Мое первое творение – «Сенильные пагоды» – вдохновило ее на сочинение сонетов. Я поработал с этими текстами. Порой она пользовалась александрийским стихом, что выдавало истинную склонность ее – писать стихом свободным. Теперь она увлечена эссеистикой. И уже написала «Дождливый день», «Моя собака Боб», «Первый день весны», «Битва при Чакабуко», «Почему я люблю Пикассо», «Почему я люблю свой сад» и так далее. Но постараюсь изъясняться точнее, как вор на допросе в полиции, чтобы вам легче было меня понять. Как всем известно, я человек по природе своей очень общительный; четырнадцатого августа я гостеприимно распахнул пасть моего шале, впустив весьма занятную компанию – авторов и подписчиков «Пробирки». Первые требовали опубликовать их сочинения; вторые – вернуть впустую уплаченные деньги. Я обожаю подобные ситуации и чувствую себя в них, как субмарина на большой глубине. Сборище продолжалось до двух ночи. Бой – моя стихия: я соорудил баррикаду из кресел и табуретов и таким образом сумел спасти добрую часть посуды. Форменто, игравший роль скорее Улисса, чем Диомеда, пытался утихомирить спорщиков, бродя между ними с деревянным подносом, на котором высилась гора печенья и стояли бутылки с «Наранха-билц». Бедный Форменто! Он лишь поставлял новые снаряды моим врагам, и они тотчас пускали их в ход. Когда последний pompier,[37]37
Здесь: пошляк (франц.).
[Закрыть] то есть последний из этих болванов, удалился, Форменто, лишний раз доказав свою преданность, чего я в жизни не забуду, вылил мне на голову лоханку воды и помог прийти в себя. Сознание мое полыхнуло ярким пламенем – словно внутри у меня загорелось три тысячи свечей. И знаете, находясь в коллапсе, я сотворил нечто акробатическое, в стихах разумеется. Название стихотворения – «Стоя на импульсе», последняя строка: «И Смерть я расстрелял в упор». Было бы непростительной ошибкой дать улизнуть из подсознания такому материалу. Но продолжить начатое мне не удалось, и я отпустил своего верного ученика. Он же во время словесных битв потерял портмоне. Честно признаюсь, я решил оказать ему помощь, чтобы он мог добраться до Сааведры. Ключ от моего неприступного «Vetere» я всегда держу в кармане; я достал ключ, примерился, повернул его. Нужные деньги я в сейфе обнаружил, но не обнаружил писем Мончи – извиняюсь, писем Марианы Руис Вильальбы де Муньягорри. Я принял удар не дрогнув – я всегда стою на мысе Мудрости и невозмутимо гляжу вдаль. Итак, я обыскал весь дом и все вокруг – от ванной комнаты до выгребной ямы. Но результат предпринятых действий оказался отрицательным.

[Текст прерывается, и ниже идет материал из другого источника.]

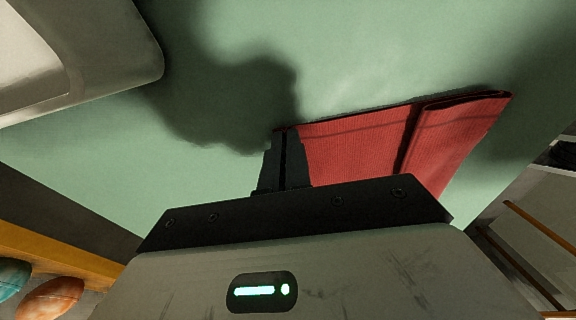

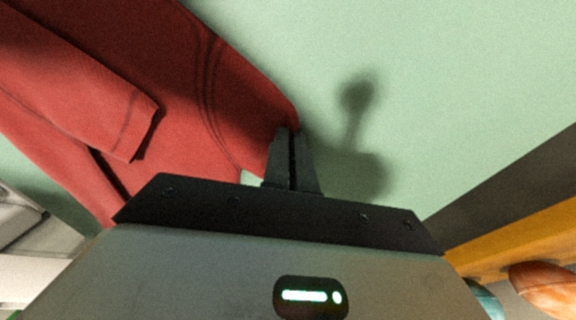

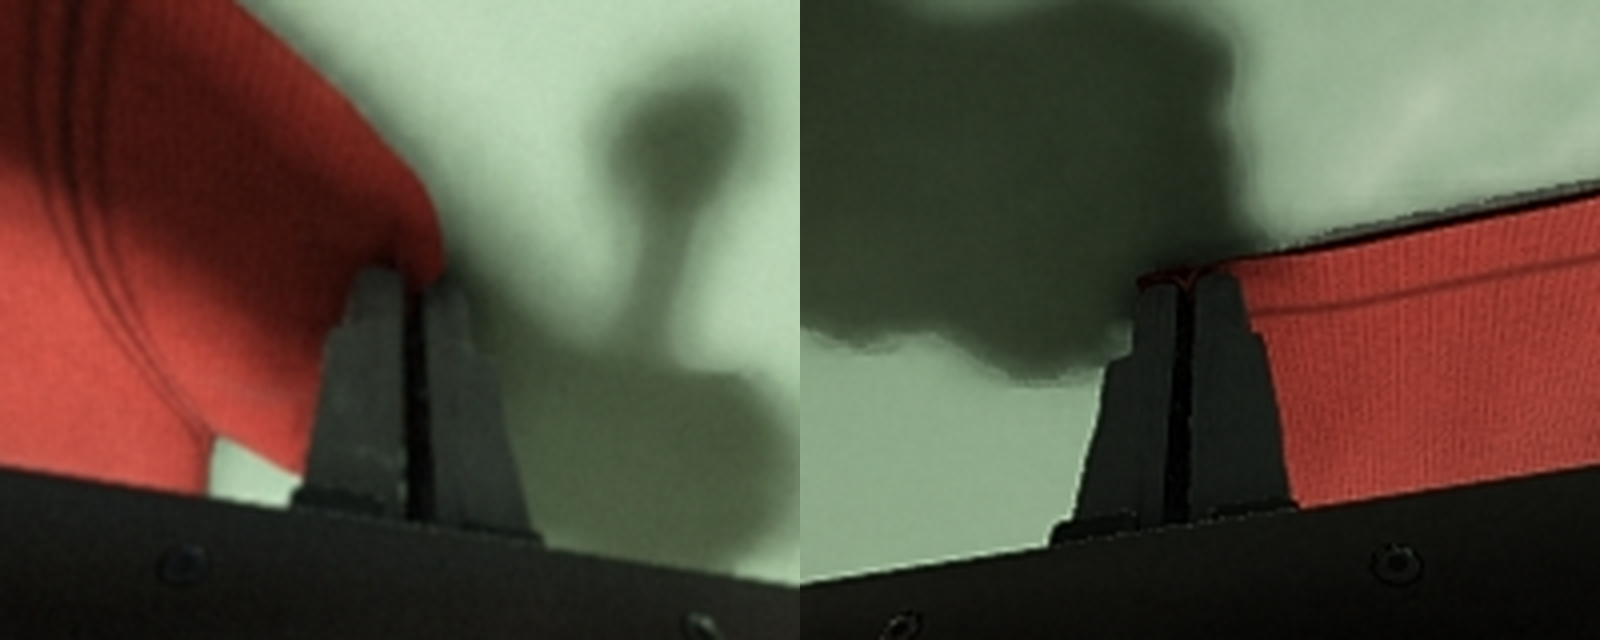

– Я уверен, что писем в шале уже нет, – произнес густым басом Форменто. – Утром пятнадцатого числа я принес из «Иллюстрированного колокола» материалы, которые понадобились маэстро для работы. И тотчас включился в поиски. Но тоже ничего не нашел. Нет, лгу. Я нашел нечто весьма ценное и для сеньора Англады, и для всей нашей страны. Из-за присущей ему, как и всякому поэту, рассеянности он свалил в кучу в прихожей и позабыл там настоящие сокровища! Четыреста девяносто экземпляров уже давно ставших раритетом «Записок гаучо».
– Простите моего ученика. Когда речь заходит о литературе, он теряет чувство меры, – поспешно вставил Карлос Англада. – Человека вашего склада подобные научные находки интересовать не могут, ведь вы сосланы в суровый край криминальных тем и сюжетов. Так вот вам голые факты: письма исчезли, и, попав в руки нечистоплотного человека, эти откровения светской дамы, ее сентиментальные рассуждения, плоды напряженной работы серого вещества могут дать пищу для скандала. Речь идет о человеческом документе, где наряду с образцами совершенного стиля – сформировавшегося под моим влиянием – содержатся и нежные женские тайны. Вывод: это может стать богатой добычей для издателей-пиратов, которых слишком много развелось по ту сторону Анд.